With his wife Katja Kabaj, Jean-Michel Morel is the owner of Kabaj, a winery located in Goriška Brda, a wine-growing region in western Slovenia, near the Italian border. It was one of the first regions in Slovenia to establish an international reputation for the quality of its wines. Thanks to the Adriatic sea, the area enjoys a Mediterranean climate with constant dry winds called "Bura" that reduces the need for fungicides and pesticides. The soil is principally composed of ocean sediment and is rich in marlstone, slate claystone, and limestone.

The Kabaj family has farmed vineyards in Goriška Brda for generations and used to sell their grapes to the Yugoslav state. But in the early 1990s, Katja Kabaj and Jean-Michel Morel decided to release their own wines under the Kabaj family name.

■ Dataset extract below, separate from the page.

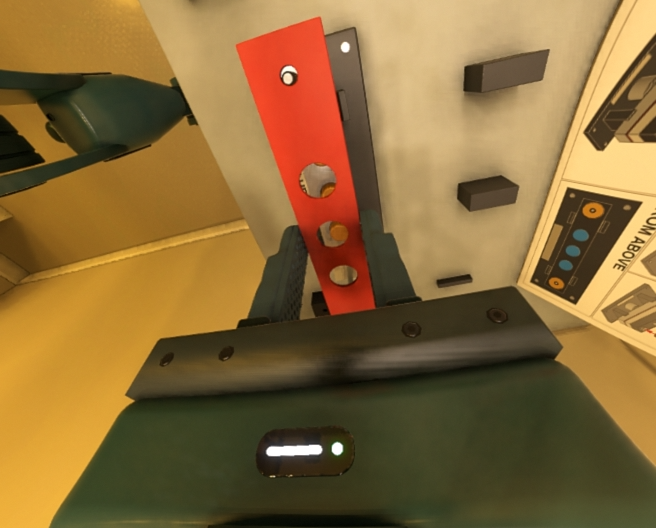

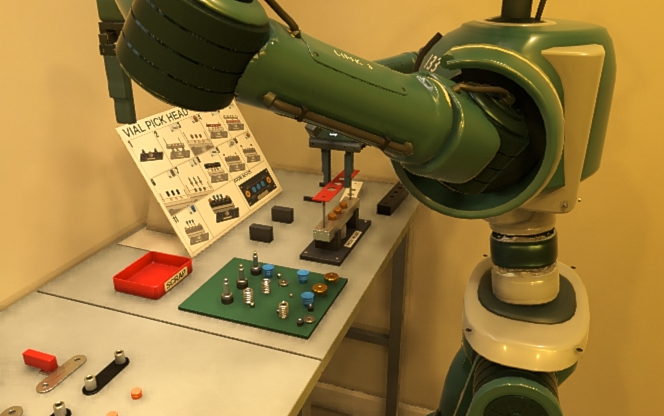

They own 55,000 vines farmed sustainably and fertilized with horse manure, 70% of which are white varieties, including indigenous Rebula (Ribolla Gialla), Sauvignonasse (Tokai Fruilano), and Malvasia Istriana. Red grape varieties are also grown, mostly Merlot, Cabernet Franc, and Petit Verdot. The winery has a modern cellar built a few years ago.



I tasted the folowing wines:

• 2008 Kabaj Sivi Pinot: 100% Pinot Grigio, aged 12 months in French oak barrel, followed by 4 months in bottle. Yellow color, floral acacia nose, medium bodied on the palate, less acidic than a Italian Pinot Grigio.

• 2008 Kabaj Ravan: 100% Tokai Fruilano also known as Sauvignon Vert or Sauvignonasse, a grape variety believed to have originated in the Veneto region. Aged 12 months in French oak barrel, followed by 4 months in bottle. Yellow color, floral nose, soft on the palate with fresh peach aromas.

• 2008 Kabaj Rebula: 100% Ribolla Gialla, a white grape variety mostly found in the Friuli-Venezia-Giulia region of northeast Italy and in Slovenia where it has been grown since the 13th century. The wine is fermented on the skins for 30 days then aged 12 months in French oak barrel, followed by 4 months in bottle. Golden color, aromatic nose of herbs and mineral notes. Quite spicy and complex on the palate. My favorite among the whites.

• 2006 Kabaj Cuvée Morel: 60% Merlot, 18% Cabernet Sauvignon, 18% Cabernet Franc, and 4% Petit Verdot. Aged 36 months in French oak barrels then 4 months in bottles. Dark garnet color, nose of dry herbs, medium-bodied, some tannins on the palate, needs to open up.

• 2007 Kabaj Merlot: 100% Merlot. Aged 24 months in French oak barrels then 4 months in bottles. Dark color, aromatic nose, aromas of blackberries and cherries, medium-bodied, quite dry with some tannins. Not jammy at all but more fruity than the Cuvée Morel, very food friendly.

The last 3 wines of the tasting were the most interesting and intriguing. They were vinified and aged in 3000 liter clay jars buried underground called kvevri, using ancient Georgian winemaking practices. After being aged in the jars for 10 months on the skins, the wine goes without the skins into oak barrels for 12 months and aged for 12 additional months in bottle. During aging, 25% of the wine is usually lost to evaporation.

• 2005 Kabaj Amfora: dark yellow color, floral nose, concentrated and tight on the palate, not really fruity, rather spicy and quite complex.

• 2006 Kabaj Amfora: much more open than the 2005. Nice floral nose and additional notes of peach and apricots. Quite distinguished and really delicious.

• 2007 Kabaj Amfora: more austere than the 2006, similar in style to the 2005.